3 Ways Improving Data Catalogs Help to Accelerate Digital Transformation

 Is your organization looking to accelerate digital transformation and become more data-driven? While many tools and practices are required to transform businesses, experienced leaders seek digital transformation force multipliers and select data catalogs to improve data quality, grow analytics capabilities, and help instrument change across the organization.

Almost all organizations pursuing digital transformation strategies have top priorities to improve customer experiences and enable data-driven capabilities. Most business leaders recognize that the products and services they offer today need to progress considerably over the next months, quarters, and years based on changing customer needs and business opportunities.

Data Catalogs Accelerate Digital Transformation - Isaac Sacolick

The drive to experiment and evolve customer experiences requires people across the organization to use data, analytics, and machine learning capabilities. The most progressive C-level executives, including CEO, CIO, CMO, chief digital officers, and chief data officers, seek to empower more people with access to data, analytics, and self-service data technologies.

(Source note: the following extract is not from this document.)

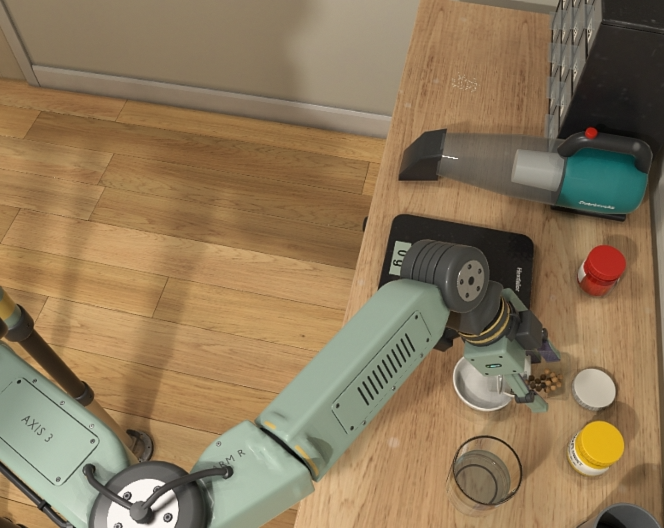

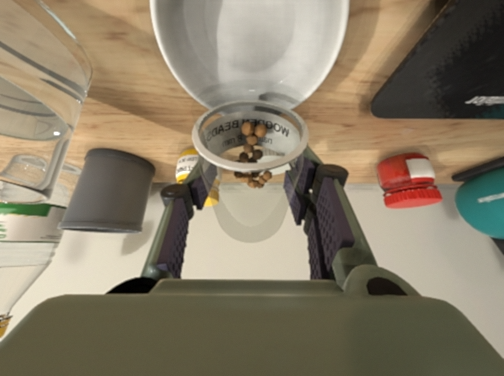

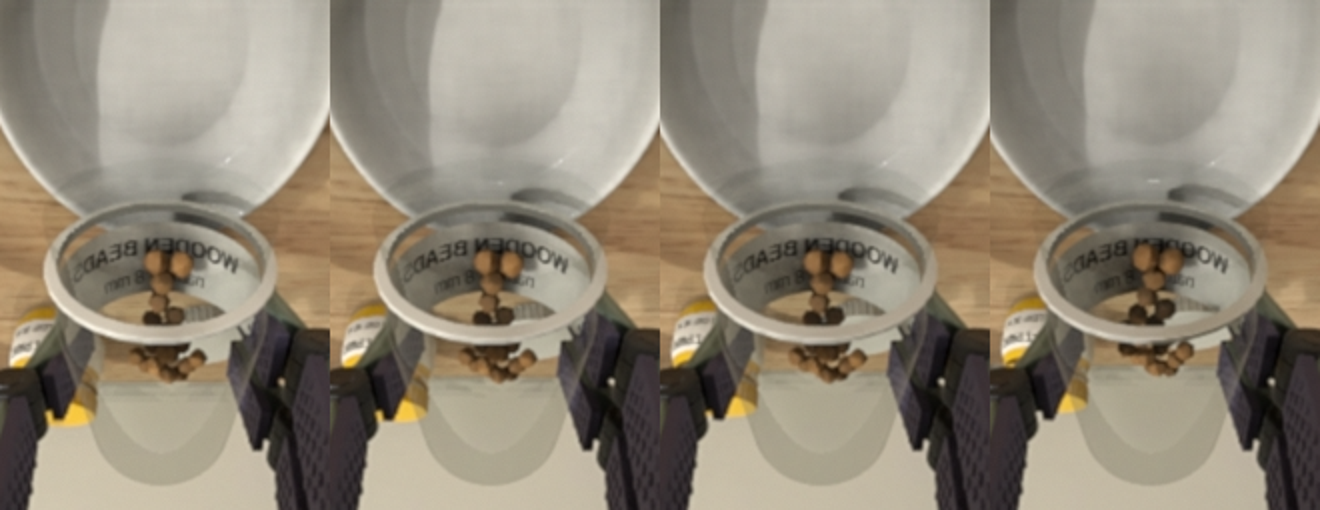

These leaders recognize the need to challenge the status quo and evolve new ways to serve customers better. It’s critical for people in all roles – from sales, marketing, operations, finance, technology, and human resources – to see patterns, ask questions, and experiment with new models.

So, what technologies should CIO, CDO, IT, and data leaders promote to support the data-driven organization?

Should CIO and IT leaders look to centralize data in Snowflake or other data warehouses and data lakes? Will providing access to data using self-service data visualization tools like Tableau, Microsoft Power BI, and others help people across the organization make better, faster, and smarter decisions with data?

The simple answer is, “Yes, but.”

Centralizing, providing access, and enabling data discovery are just three legs of the stool. The problem is that people need to identify data sources useful to their quests, understand the context behind the data, and connect with data stewards that are the subject matter experts.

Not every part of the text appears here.